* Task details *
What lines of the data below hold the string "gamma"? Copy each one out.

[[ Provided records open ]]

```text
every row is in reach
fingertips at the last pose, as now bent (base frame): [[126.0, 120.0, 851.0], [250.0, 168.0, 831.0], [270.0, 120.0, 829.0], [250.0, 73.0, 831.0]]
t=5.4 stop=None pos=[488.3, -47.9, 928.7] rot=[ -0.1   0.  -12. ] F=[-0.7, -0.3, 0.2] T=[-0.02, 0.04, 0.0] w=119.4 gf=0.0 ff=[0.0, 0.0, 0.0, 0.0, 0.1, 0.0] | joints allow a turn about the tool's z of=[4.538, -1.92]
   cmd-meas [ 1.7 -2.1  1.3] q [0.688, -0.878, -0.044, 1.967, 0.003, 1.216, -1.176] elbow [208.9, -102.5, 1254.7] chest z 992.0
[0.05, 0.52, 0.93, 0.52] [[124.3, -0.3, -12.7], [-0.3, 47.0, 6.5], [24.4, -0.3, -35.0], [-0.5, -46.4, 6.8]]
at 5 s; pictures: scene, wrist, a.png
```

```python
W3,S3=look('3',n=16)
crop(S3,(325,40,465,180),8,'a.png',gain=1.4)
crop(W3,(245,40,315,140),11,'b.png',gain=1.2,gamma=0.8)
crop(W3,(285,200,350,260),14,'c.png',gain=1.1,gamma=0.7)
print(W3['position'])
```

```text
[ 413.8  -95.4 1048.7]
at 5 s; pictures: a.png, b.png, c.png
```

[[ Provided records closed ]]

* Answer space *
crop(W3,(245,40,315,140),11,'b.png',gain=1.2,gamma=0.8)
crop(W3,(285,200,350,260),14,'c.png',gain=1.1,gamma=0.7)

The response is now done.